When tortillas are just to tough for your palate, try using a cresent roll pocket instead (or make your own dough if you have the time.) Use turkey or chicken or go meatless, but regardless of what you put in the pocket, a kid will appreciate the break from wrestling with a tortilla.

  • 1 lb. ground beef
  • 1 medium onion, minced
  • 3 tablespoons Homemade Taco Seasoning
  • 1/2 cup water
  • 8 slices PepperJack cheese
  • 2 cans (8 oz. each) 8 count crescent rolls
  • 3 plum tomatoes, chopped
  • 2 tablespoons chopped fresh cilantro
  1. Preheat oven to 350 degrees F.
  2. Prepare two baking sheets by lining them with parchment paper.
  3. In a skillet over medium-high heat, cook ground beef until no longer pink, crumbling while cooking.
  4. Drain the fat and return to pan.
  5. Add onion and cook until soft.
  6. Add taco seasoning and water, and stir thoroughly to combine.
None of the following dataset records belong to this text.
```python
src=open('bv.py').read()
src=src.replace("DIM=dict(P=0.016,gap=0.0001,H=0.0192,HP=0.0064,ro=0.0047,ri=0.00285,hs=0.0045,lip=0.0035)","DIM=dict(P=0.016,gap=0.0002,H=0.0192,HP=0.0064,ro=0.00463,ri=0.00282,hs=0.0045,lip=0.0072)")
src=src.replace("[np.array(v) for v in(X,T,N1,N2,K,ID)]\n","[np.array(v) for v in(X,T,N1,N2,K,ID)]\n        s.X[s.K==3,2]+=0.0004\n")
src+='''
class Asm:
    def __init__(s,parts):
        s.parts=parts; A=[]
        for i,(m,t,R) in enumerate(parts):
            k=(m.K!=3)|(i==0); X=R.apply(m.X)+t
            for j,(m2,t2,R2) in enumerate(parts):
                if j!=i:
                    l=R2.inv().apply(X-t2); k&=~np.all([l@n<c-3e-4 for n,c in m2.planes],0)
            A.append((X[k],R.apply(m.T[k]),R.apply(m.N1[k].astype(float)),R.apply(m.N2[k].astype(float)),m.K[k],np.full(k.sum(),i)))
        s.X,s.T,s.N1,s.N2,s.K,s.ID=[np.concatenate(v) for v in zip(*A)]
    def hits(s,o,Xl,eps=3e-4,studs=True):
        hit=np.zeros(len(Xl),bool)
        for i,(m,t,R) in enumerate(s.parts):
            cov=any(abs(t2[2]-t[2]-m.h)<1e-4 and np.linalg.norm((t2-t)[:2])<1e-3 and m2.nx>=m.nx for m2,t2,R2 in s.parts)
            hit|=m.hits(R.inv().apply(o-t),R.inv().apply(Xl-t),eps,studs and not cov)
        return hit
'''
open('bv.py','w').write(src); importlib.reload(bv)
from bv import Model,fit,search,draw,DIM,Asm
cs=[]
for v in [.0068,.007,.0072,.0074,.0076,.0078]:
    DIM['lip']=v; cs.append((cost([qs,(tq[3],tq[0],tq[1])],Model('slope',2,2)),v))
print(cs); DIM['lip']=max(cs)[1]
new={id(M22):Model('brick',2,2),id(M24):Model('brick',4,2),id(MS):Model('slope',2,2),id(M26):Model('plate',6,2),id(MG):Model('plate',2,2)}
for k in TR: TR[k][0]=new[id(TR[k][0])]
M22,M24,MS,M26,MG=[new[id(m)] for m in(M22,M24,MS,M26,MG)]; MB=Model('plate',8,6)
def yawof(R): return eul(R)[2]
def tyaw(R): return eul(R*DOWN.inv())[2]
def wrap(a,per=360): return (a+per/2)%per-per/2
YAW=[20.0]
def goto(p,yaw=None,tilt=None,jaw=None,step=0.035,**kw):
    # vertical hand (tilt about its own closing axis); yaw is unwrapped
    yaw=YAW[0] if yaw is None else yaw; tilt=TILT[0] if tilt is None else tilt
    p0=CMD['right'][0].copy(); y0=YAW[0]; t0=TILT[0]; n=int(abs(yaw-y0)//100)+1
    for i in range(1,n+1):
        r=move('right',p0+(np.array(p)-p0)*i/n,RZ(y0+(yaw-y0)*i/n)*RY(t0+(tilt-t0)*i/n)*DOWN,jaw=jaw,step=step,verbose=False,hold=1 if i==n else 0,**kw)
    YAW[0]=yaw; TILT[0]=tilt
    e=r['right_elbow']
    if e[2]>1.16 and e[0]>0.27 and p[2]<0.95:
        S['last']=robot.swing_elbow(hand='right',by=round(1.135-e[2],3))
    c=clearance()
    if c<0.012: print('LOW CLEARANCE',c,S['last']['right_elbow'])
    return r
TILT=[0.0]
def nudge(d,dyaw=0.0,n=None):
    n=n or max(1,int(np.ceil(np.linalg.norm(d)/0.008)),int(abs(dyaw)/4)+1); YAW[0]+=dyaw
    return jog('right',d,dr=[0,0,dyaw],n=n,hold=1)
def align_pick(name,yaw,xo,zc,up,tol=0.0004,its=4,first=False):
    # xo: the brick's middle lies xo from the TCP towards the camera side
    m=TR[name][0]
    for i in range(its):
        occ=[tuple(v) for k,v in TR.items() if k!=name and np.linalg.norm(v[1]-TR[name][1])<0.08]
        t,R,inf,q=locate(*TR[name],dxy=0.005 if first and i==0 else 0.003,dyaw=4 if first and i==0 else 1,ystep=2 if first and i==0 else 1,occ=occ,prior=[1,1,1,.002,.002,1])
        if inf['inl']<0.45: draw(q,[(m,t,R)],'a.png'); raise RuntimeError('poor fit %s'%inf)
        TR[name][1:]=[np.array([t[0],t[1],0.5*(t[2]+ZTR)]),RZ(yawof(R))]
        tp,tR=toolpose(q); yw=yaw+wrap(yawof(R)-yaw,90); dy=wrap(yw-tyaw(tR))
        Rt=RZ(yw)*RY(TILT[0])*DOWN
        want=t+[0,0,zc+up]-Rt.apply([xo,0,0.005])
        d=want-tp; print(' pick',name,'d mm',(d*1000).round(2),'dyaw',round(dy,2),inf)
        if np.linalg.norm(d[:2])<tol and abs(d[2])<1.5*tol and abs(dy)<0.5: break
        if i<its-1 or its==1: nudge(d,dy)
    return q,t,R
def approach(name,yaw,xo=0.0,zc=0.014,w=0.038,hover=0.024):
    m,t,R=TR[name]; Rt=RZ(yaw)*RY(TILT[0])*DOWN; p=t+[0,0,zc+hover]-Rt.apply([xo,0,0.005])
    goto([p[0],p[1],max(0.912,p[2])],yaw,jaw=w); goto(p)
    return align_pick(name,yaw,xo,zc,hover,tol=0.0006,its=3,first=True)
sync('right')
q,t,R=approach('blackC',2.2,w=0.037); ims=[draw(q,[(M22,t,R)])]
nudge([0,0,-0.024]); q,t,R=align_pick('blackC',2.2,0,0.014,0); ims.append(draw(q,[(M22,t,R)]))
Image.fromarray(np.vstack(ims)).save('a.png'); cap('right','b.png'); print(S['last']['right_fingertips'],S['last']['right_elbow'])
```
  7. Reduce heat to low.  Cover and simmer while preparing crescents.
  8. On a piece of parchment paper, unroll one package of crescents.  
  9. Cut each triangle in half, to make two smaller ones.
  10. Gently separate them and arrange on parchment so that they are easy to access.
  11. Stack the slices of cheese and cut them diagonally so that they form four stacks of smaller triangles.
  12. Place a piece of cheese onto each crescent triangle.
  13. Place 1 1/2 – 2 teaspoons of ground beef mixture on top of the cheese.
  14. Add some diced tomato.
  15. Sprinkle with cilantro.
  16. Fold the points of dough over, securing them together so that the result resembles a diaper.
  17. Bake for 13-15 minutes until golden.
  18. Repeat with remaining ingredients.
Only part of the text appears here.